Having long used public oratory to make a case for generational change, Clinton at play found other ways to deliver the message.

Arising before dawn on New Year’s Day, he hit the sand as the sun was rising to begin 1993 with a three-mile jog. He returned to the beach before sunset in jeans and a short-sleeved shirt to join 30 of his closest friends in a Kennedy-esque touch football game.

On Saturday morning, he chose as his jogging partner Olympic hurdler Edwin Moses, and later walked alone on the beach with Strobe Talbott, a longtime friend and Time magazine editor who is expected to take a top Clinton Administration foreign policy post.
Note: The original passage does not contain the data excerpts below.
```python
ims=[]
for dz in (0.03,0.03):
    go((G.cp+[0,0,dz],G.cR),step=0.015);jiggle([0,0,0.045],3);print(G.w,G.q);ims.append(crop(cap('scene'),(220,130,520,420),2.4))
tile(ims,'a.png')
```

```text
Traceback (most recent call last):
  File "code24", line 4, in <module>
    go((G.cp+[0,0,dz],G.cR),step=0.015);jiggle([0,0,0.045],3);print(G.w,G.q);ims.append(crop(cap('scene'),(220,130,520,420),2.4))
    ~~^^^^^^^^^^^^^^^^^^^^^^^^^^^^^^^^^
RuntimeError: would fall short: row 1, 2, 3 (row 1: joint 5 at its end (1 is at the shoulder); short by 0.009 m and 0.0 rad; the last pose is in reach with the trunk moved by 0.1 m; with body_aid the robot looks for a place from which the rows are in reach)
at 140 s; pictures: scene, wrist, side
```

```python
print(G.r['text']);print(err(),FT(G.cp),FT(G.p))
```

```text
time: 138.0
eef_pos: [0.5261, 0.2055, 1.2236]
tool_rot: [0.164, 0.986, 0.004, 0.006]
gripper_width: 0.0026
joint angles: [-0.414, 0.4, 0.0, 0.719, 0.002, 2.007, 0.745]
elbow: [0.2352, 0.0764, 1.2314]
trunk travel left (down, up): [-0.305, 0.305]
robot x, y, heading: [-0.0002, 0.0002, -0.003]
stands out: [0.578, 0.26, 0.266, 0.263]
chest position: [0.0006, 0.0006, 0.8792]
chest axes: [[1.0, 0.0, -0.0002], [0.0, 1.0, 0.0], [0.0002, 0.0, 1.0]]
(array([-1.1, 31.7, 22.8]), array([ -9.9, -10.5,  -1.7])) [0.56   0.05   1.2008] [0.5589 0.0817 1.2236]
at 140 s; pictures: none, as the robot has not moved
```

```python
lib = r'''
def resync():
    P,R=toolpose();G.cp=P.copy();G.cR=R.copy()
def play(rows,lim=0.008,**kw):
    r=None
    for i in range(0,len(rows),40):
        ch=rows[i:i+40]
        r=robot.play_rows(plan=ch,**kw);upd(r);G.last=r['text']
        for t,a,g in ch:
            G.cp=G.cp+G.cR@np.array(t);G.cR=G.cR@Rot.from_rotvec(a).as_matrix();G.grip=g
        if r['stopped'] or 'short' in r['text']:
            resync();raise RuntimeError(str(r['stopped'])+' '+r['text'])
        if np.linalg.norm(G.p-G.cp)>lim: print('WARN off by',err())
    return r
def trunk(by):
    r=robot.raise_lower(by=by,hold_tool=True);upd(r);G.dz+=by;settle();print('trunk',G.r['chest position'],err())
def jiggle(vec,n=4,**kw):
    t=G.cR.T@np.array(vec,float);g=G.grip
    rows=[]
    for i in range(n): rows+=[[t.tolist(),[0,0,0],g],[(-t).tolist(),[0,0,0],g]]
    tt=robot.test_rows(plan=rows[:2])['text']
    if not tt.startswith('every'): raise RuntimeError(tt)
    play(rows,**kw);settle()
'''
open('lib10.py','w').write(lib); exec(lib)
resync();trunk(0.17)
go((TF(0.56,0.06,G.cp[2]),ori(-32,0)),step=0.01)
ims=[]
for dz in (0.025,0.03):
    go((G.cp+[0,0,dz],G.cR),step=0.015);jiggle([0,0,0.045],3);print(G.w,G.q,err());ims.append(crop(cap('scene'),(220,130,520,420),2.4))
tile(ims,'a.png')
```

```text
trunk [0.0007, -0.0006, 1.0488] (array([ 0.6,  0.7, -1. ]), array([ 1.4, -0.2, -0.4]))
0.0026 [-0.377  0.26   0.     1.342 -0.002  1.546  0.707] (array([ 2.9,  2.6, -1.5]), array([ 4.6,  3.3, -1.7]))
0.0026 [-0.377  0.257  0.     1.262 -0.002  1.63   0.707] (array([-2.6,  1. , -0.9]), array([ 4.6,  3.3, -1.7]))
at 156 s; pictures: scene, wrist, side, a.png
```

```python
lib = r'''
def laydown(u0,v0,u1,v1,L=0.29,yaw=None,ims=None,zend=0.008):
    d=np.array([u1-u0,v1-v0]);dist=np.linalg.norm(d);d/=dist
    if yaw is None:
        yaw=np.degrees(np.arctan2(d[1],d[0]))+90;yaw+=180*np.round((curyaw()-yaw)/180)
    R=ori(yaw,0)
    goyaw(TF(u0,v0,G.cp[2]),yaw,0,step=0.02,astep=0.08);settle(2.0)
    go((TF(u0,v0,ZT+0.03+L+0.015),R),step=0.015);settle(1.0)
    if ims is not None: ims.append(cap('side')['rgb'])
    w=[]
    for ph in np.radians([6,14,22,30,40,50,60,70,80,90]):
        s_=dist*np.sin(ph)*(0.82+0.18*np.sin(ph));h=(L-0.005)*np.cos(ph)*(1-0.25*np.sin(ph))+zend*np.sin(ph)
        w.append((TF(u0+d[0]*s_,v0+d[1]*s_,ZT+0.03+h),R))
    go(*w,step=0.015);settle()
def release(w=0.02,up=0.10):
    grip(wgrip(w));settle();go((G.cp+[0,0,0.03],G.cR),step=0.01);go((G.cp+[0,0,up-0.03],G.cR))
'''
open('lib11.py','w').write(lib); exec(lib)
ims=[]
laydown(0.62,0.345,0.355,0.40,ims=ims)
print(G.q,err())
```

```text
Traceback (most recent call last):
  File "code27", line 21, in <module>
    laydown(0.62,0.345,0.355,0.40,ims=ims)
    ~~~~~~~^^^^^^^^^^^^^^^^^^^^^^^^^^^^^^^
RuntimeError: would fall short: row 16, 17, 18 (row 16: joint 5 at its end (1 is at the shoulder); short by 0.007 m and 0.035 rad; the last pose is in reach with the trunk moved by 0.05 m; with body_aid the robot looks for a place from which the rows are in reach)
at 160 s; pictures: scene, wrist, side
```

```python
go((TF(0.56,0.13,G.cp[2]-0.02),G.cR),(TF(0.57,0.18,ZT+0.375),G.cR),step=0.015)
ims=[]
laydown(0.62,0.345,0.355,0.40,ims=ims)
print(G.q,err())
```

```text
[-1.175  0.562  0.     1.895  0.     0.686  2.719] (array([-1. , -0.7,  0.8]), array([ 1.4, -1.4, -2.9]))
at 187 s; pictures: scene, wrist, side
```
In the final session of the five-day Renaissance policy seminar, Clinton and Supreme Court Justice Harry A. Blackmun even co-chaired a closed-door panel discussion on “The Changing of the Guard” that for the White House lies just 17 days ahead.

But nothing can be normal for a man so close to the presidency; and Clinton’s Hilton Head vacation, which ends today, also brought new reminders of the tensions between his own quest for privacy and his status as the world’s preeminent public figure.

As he paused on the beach one day last week to talk economics with a fellow guest, Clinton bristled to find a television crew’s boom microphone bobbing overhead to eavesdrop on what he thought was a private conversation.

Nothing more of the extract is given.